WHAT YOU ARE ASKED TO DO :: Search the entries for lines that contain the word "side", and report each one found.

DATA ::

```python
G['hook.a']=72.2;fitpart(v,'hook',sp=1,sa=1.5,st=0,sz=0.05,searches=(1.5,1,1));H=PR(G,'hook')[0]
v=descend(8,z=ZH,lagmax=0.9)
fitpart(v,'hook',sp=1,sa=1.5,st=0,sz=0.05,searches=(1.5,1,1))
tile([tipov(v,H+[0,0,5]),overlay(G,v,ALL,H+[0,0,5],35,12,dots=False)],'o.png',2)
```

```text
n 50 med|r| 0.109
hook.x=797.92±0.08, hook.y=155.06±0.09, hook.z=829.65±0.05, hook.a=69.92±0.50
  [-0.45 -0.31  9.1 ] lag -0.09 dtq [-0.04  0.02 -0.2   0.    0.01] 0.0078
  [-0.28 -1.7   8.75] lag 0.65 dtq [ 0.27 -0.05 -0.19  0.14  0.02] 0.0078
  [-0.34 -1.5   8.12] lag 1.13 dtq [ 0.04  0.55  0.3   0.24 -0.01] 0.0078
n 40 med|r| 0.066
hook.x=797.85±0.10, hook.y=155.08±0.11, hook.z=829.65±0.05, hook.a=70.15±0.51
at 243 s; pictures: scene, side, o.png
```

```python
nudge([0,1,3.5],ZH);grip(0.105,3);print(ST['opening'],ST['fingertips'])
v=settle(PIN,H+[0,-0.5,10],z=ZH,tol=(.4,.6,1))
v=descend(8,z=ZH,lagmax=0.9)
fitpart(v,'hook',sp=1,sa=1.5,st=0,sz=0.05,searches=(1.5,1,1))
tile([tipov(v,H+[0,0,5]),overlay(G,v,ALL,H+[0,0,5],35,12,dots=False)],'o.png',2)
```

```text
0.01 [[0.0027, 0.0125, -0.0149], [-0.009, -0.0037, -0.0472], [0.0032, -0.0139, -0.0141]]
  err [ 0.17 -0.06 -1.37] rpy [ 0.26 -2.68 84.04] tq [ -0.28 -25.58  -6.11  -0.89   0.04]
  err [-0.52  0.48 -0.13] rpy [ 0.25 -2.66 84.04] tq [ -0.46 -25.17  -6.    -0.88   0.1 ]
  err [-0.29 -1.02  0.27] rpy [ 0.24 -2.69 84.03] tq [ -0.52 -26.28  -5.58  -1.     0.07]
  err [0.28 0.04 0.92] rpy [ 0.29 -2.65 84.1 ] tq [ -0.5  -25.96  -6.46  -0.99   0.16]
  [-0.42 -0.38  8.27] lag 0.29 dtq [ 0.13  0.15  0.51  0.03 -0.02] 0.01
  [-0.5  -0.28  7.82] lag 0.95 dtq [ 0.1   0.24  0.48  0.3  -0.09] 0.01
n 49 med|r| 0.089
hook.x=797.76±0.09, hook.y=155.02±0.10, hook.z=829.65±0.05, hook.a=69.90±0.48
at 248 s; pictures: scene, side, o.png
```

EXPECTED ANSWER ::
at 243 s; pictures: scene, side, o.png
at 248 s; pictures: scene, side, o.png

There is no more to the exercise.